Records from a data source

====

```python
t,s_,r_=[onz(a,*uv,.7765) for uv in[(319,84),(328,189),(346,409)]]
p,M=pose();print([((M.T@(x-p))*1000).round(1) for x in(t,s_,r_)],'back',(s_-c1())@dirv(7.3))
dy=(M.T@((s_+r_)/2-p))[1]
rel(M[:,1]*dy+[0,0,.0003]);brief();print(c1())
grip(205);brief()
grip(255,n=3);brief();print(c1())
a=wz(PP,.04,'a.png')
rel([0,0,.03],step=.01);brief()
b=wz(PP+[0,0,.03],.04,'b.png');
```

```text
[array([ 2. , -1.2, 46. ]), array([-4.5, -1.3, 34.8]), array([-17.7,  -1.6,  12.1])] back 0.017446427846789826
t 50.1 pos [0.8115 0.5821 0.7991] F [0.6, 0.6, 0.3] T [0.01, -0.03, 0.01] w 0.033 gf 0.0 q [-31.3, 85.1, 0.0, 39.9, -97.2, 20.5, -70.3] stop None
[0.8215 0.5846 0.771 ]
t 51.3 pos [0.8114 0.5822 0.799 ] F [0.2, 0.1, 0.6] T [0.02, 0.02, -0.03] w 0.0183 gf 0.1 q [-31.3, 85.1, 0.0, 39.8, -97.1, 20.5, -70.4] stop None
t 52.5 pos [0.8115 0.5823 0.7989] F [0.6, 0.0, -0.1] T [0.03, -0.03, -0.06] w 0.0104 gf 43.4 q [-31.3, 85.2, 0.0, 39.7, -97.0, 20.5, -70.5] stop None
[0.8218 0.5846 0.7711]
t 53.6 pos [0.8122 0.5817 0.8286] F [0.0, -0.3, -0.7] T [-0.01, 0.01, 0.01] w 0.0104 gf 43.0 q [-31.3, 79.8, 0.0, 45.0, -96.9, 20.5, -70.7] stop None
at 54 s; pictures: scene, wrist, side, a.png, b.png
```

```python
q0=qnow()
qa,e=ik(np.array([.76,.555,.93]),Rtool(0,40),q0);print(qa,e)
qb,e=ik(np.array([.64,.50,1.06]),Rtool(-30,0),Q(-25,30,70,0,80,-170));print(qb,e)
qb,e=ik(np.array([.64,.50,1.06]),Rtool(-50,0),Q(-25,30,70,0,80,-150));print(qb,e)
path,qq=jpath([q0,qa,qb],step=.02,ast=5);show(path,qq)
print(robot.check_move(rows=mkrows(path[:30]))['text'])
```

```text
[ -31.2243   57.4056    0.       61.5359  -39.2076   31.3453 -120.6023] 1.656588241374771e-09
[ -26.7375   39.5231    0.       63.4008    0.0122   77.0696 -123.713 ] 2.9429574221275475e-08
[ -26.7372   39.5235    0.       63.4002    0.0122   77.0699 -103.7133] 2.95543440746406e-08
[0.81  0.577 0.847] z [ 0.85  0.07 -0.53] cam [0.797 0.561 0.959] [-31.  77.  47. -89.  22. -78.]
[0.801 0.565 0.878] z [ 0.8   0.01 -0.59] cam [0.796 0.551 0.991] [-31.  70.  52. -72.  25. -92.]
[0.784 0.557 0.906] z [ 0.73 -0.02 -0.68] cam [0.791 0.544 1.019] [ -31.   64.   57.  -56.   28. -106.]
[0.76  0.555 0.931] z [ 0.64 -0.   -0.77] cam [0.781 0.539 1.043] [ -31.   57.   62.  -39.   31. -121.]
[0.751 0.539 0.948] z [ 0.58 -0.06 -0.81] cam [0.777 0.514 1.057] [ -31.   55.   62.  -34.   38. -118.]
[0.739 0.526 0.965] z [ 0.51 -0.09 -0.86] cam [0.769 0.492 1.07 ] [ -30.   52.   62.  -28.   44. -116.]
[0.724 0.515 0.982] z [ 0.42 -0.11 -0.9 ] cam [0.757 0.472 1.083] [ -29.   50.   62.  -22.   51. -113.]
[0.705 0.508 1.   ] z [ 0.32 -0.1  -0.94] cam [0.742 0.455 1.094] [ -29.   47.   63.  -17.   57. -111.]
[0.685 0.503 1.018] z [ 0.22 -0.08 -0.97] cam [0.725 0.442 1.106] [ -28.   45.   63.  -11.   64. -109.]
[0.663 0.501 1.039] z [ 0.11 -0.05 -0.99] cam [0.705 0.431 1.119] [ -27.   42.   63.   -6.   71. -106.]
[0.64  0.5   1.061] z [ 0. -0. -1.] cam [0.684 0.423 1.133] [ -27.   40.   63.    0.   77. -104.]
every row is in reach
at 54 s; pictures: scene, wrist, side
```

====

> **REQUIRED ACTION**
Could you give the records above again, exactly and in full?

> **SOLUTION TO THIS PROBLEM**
```python
t,s_,r_=[onz(a,*uv,.7765) for uv in[(319,84),(328,189),(346,409)]]
p,M=pose();print([((M.T@(x-p))*1000).round(1) for x in(t,s_,r_)],'back',(s_-c1())@dirv(7.3))
dy=(M.T@((s_+r_)/2-p))[1]
rel(M[:,1]*dy+[0,0,.0003]);brief();print(c1())
grip(205);brief()
grip(255,n=3);brief();print(c1())
a=wz(PP,.04,'a.png')
rel([0,0,.03],step=.01);brief()
b=wz(PP+[0,0,.03],.04,'b.png');
```

```text
[array([ 2. , -1.2, 46. ]), array([-4.5, -1.3, 34.8]), array([-17.7,  -1.6,  12.1])] back 0.017446427846789826
t 50.1 pos [0.8115 0.5821 0.7991] F [0.6, 0.6, 0.3] T [0.01, -0.03, 0.01] w 0.033 gf 0.0 q [-31.3, 85.1, 0.0, 39.9, -97.2, 20.5, -70.3] stop None
[0.8215 0.5846 0.771 ]
t 51.3 pos [0.8114 0.5822 0.799 ] F [0.2, 0.1, 0.6] T [0.02, 0.02, -0.03] w 0.0183 gf 0.1 q [-31.3, 85.1, 0.0, 39.8, -97.1, 20.5, -70.4] stop None
t 52.5 pos [0.8115 0.5823 0.7989] F [0.6, 0.0, -0.1] T [0.03, -0.03, -0.06] w 0.0104 gf 43.4 q [-31.3, 85.2, 0.0, 39.7, -97.0, 20.5, -70.5] stop None
[0.8218 0.5846 0.7711]
t 53.6 pos [0.8122 0.5817 0.8286] F [0.0, -0.3, -0.7] T [-0.01, 0.01, 0.01] w 0.0104 gf 43.0 q [-31.3, 79.8, 0.0, 45.0, -96.9, 20.5, -70.7] stop None
at 54 s; pictures: scene, wrist, side, a.png, b.png
```

```python
q0=qnow()
qa,e=ik(np.array([.76,.555,.93]),Rtool(0,40),q0);print(qa,e)
qb,e=ik(np.array([.64,.50,1.06]),Rtool(-30,0),Q(-25,30,70,0,80,-170));print(qb,e)
qb,e=ik(np.array([.64,.50,1.06]),Rtool(-50,0),Q(-25,30,70,0,80,-150));print(qb,e)
path,qq=jpath([q0,qa,qb],step=.02,ast=5);show(path,qq)
print(robot.check_move(rows=mkrows(path[:30]))['text'])
```

```text
[ -31.2243   57.4056    0.       61.5359  -39.2076   31.3453 -120.6023] 1.656588241374771e-09
[ -26.7375   39.5231    0.       63.4008    0.0122   77.0696 -123.713 ] 2.9429574221275475e-08
[ -26.7372   39.5235    0.       63.4002    0.0122   77.0699 -103.7133] 2.95543440746406e-08
[0.81  0.577 0.847] z [ 0.85  0.07 -0.53] cam [0.797 0.561 0.959] [-31.  77.  47. -89.  22. -78.]
[0.801 0.565 0.878] z [ 0.8   0.01 -0.59] cam [0.796 0.551 0.991] [-31.  70.  52. -72.  25. -92.]
[0.784 0.557 0.906] z [ 0.73 -0.02 -0.68] cam [0.791 0.544 1.019] [ -31.   64.   57.  -56.   28. -106.]
[0.76  0.555 0.931] z [ 0.64 -0.   -0.77] cam [0.781 0.539 1.043] [ -31.   57.   62.  -39.   31. -121.]
[0.751 0.539 0.948] z [ 0.58 -0.06 -0.81] cam [0.777 0.514 1.057] [ -31.   55.   62.  -34.   38. -118.]
[0.739 0.526 0.965] z [ 0.51 -0.09 -0.86] cam [0.769 0.492 1.07 ] [ -30.   52.   62.  -28.   44. -116.]
[0.724 0.515 0.982] z [ 0.42 -0.11 -0.9 ] cam [0.757 0.472 1.083] [ -29.   50.   62.  -22.   51. -113.]
[0.705 0.508 1.   ] z [ 0.32 -0.1  -0.94] cam [0.742 0.455 1.094] [ -29.   47.   63.  -17.   57. -111.]
[0.685 0.503 1.018] z [ 0.22 -0.08 -0.97] cam [0.725 0.442 1.106] [ -28.   45.   63.  -11.   64. -109.]
[0.663 0.501 1.039] z [ 0.11 -0.05 -0.99] cam [0.705 0.431 1.119] [ -27.   42.   63.   -6.   71. -106.]
[0.64  0.5   1.061] z [ 0. -0. -1.] cam [0.684 0.423 1.133] [ -27.   40.   63.    0.   77. -104.]
every row is in reach
at 54 s; pictures: scene, wrist, side
```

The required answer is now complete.